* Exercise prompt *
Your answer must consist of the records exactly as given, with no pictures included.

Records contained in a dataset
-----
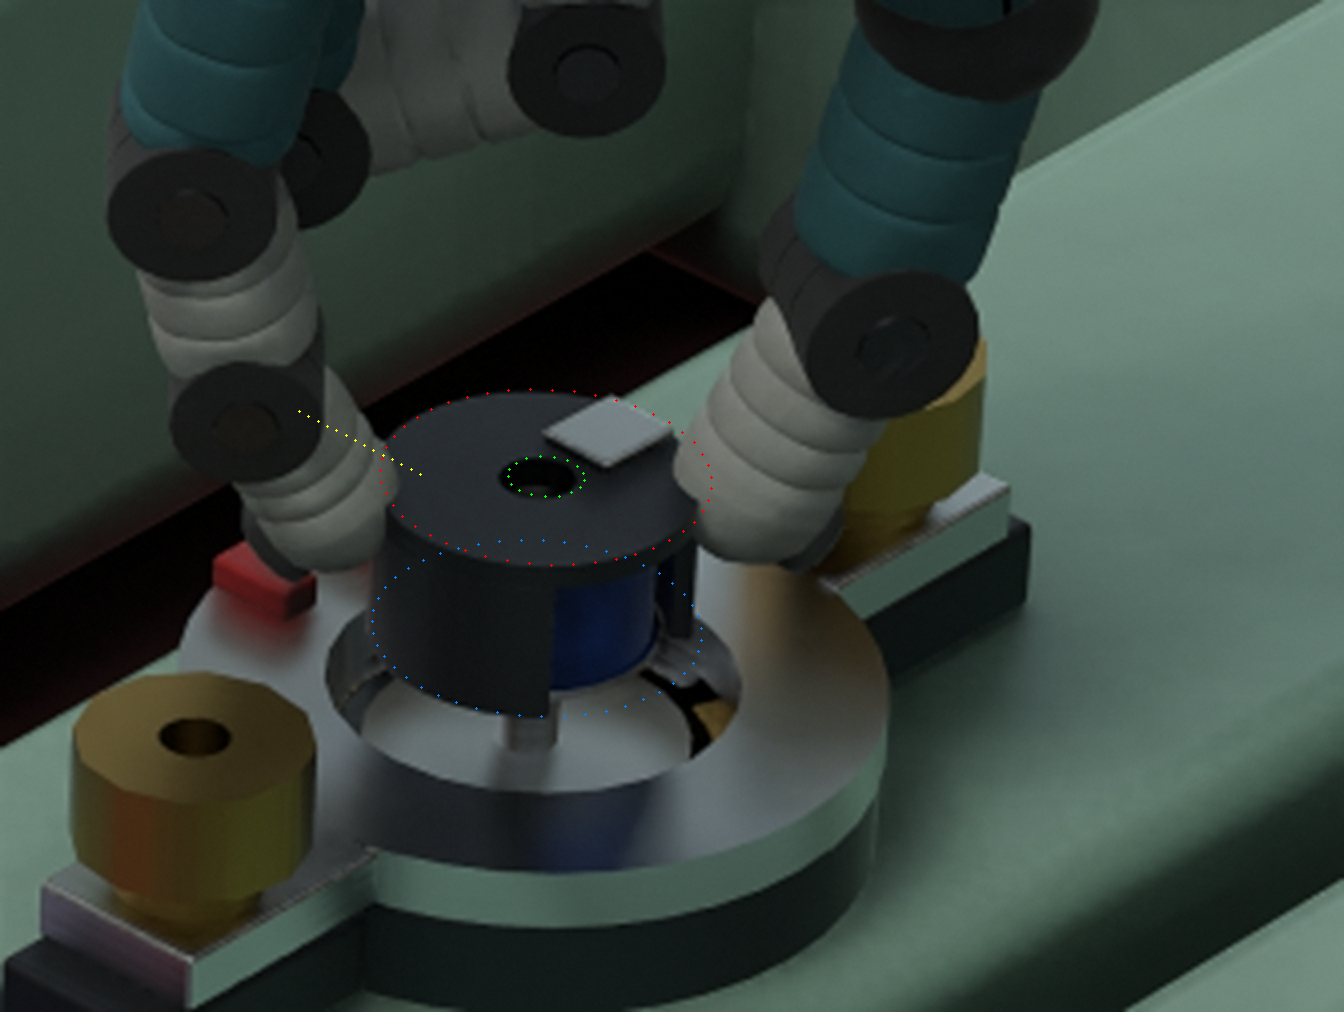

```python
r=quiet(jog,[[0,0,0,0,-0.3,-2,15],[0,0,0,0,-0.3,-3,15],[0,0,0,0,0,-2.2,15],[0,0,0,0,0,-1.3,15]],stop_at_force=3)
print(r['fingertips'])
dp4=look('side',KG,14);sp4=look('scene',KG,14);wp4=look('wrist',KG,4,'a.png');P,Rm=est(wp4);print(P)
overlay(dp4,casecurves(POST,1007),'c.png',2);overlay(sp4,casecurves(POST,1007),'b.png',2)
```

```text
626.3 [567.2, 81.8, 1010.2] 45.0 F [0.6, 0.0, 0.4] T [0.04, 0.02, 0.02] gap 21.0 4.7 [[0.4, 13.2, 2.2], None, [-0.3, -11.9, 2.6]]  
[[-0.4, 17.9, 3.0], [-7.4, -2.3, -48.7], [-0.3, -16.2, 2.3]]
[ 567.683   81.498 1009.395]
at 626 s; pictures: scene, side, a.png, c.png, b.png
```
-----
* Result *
```python
r=quiet(jog,[[0,0,0,0,-0.3,-2,15],[0,0,0,0,-0.3,-3,15],[0,0,0,0,0,-2.2,15],[0,0,0,0,0,-1.3,15]],stop_at_force=3)
print(r['fingertips'])
dp4=look('side',KG,14);sp4=look('scene',KG,14);wp4=look('wrist',KG,4,'a.png');P,Rm=est(wp4);print(P)
overlay(dp4,casecurves(POST,1007),'c.png',2);overlay(sp4,casecurves(POST,1007),'b.png',2)
```

```text
626.3 [567.2, 81.8, 1010.2] 45.0 F [0.6, 0.0, 0.4] T [0.04, 0.02, 0.02] gap 21.0 4.7 [[0.4, 13.2, 2.2], None, [-0.3, -11.9, 2.6]]  
[[-0.4, 17.9, 3.0], [-7.4, -2.3, -48.7], [-0.3, -16.2, 2.3]]
[ 567.683   81.498 1009.395]
at 626 s; pictures: scene, side, a.png, c.png, b.png
```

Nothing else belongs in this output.